Pro-democracy protesters stepped up on Wednesday a “blossom everywhere” campaign of road blocks and vandalism across Hong Kong that has crippled the international financial hub this week and ignited some of the worst violence in five months of unrest. The new phase in the crisis, which has forced schools and shopping malls to close as well as the shutdown of large chunks of the vital train network, prompted police to warn on Tuesday the city was “on the brink of total collapse”.
China, facing the biggest challenge to its rule of the territory since it was handed back by the British in 1997, has insisted it will not buckle to the pressure and warned of tougher security measures.
On Wednesday, commuters across many parts of the city woke to the increasingly familiar scenario of roads choked with bricks, bicycles, couches and other materials that had been laid out by the protesters overnight to block traffic.
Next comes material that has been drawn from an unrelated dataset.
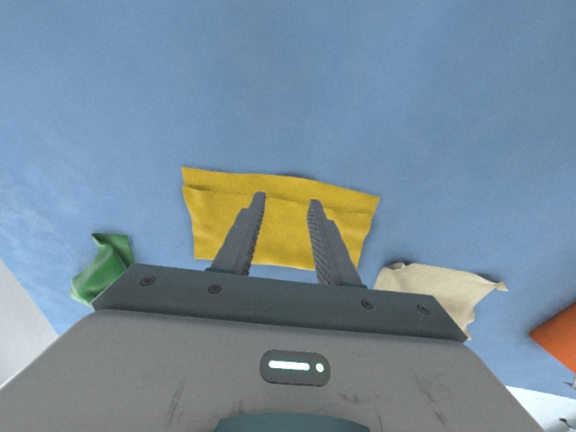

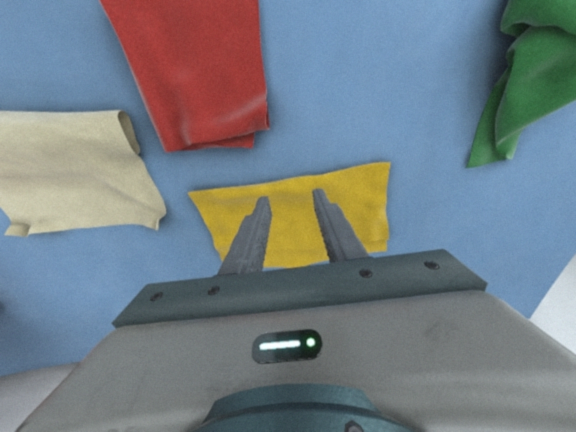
Various lines on the subway, used by more than half of the city’s 7.5 million people daily, were also suspended due to vandalism, forcing many workers to stay at home.
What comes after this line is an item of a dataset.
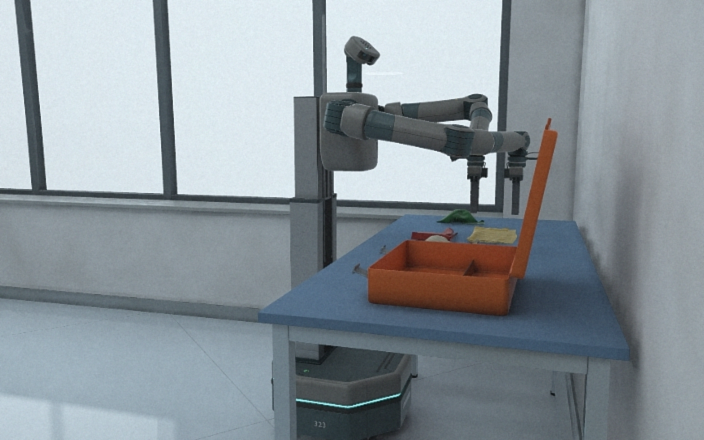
Meanwhile, masked protesters dressed in their signature black were locked in a series of tense standoffs at university campuses following battles on Tuesday that continued through the night with police firing tear gas and rubber bullets.
The chaos was part of the largely anonymous protest movement’s new strategy of “blossom everywhere”, in which small groups of people target as many parts of the city as possible to cause maximum disruption and stretch police resources.
Protesters had until this week largely confined their actions to evenings and the weekends. The campaign began with an effort to shut down the train network and enforce a city-wide strike on Monday. The already tense atmosphere escalated on Monday when a police officer shot an unarmed 21-year-old protester, leaving him in a critical condition.
It was only the third confirmed time a police officer had shot someone with live bullets since the unrest began in June. A masked person on Monday then doused a 57-year-old man, who had been arguing with protesters, with a flammable liquid and set him on fire. He was also hospitalised in a critical condition.
The protest movement has been fuelled by fears that China is choking the liberties and freedoms Hong Kong is meant to have under the terms of the handover deal with the British.
Protesters are demanding the right to freely elect their leaders. But instead of offering concessions, China has responded with ominous warnings that it is prepared to further curb freedoms, and that it wants tougher security measures in Hong Kong.